This will be a long one, just trying to establish if I'm being overly dramatic so I've posted here for traffic. I have name changed as this could be outing.
Married young when I was 23, we now have one DS aged 6. Been married almost 10 years. When we met DH was very kind, generous and charismatic. He has a very wide social circle, whereas I am much more introverted and have a few very close friends.
About 2 years ago DH became convinced I was conducting an emotional affair with a male work colleague, this was very much not the case and I tried to explain this to him. After much discussion it was clear that the friendship was upsetting DH, and I took him at his word that I had possibly been blind to this man trying it on with me, and me inadvertently leading him on. As it was upsetting DH I reigned in the friendship, and established boundaries to downgrade it to a purely professional relationship with my colleague. DH wanted me to find a new job so I didn't have any contact with the colleague but I put my foot down as I had just been promoted to a more senior role and didn't want to set my career back. DH ordered me not have any male friendships, and any text messages should be purely on a professional basis (no banter etc). I agreed to keep the peace as I didn't want to risk breaking up our family.

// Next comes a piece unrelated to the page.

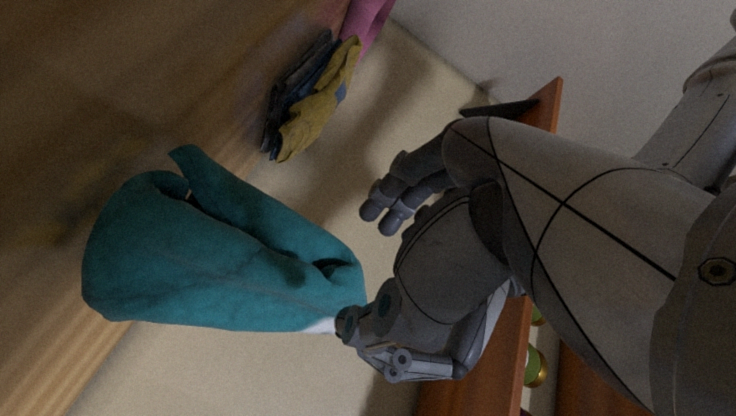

DH was very forceful about making me accept that it was an EA even though I disagreed. In the end after much protesting to avoid us divorcing I conceded on this point even though I didn't agree. DH actually threatened me with divorce and threatened to prevent me getting any custody of our child. He threatened to use my PND, and past depression as evidence I was an unfit mother. So I conceded on the emotional affair to avoid this.
Since then we've worked hard on our marriage, but every time we have any slight disagreement he brings it back round to the "emotional affair". Even trivial things like who's turn it is to take the bins out, he throws the EA back in my face and it escalates into a massive argument.
He's constantly berating me for being on my phone. He can spend hours watching sports and that's his hobby, but of I spend more than 5 mins on social media, reading news or MN he starts grilling me about how much time I spend on the phone and that I'm neglecting the family. Apparently when he and DS are watching hours of cricket or football I should be gleefully joining in even though I have zero interest in sport. On top of this is always commenting on what I eat, I can't even sniff a cookie without him passing comment. He is always reminding me I can stand to lose some weight. As an aside I'm very happy with my weight, I have a slight tummy pouch but I'm a size 12/14 and healthy BMI.
Whenever we go out he has to pass some comment on what I'm wearing, as if I'm not dressed up enough or haven't put any effort in.
It's all low level stuff, but slowly eats away at my confidence.
I always give him the option of not going round my family's at the weekend, especially if he has a football match on. But whenever there's something with his family I absolutely have to go and it escalates into a big argument that I "hate his family" if I say I don't want to go.
He's lovely to DS and is a great dad, the comments are only ever directed at me. I secretly suspect that he's just putting up with me to avoid the shame of a divorce.
Whenever we argue he makes a point to put me down Infront of DS and points out to him that I'm a bad mum.
I don't really know what I want from this thread tbh, I just feel like I'm slowly losing the plot.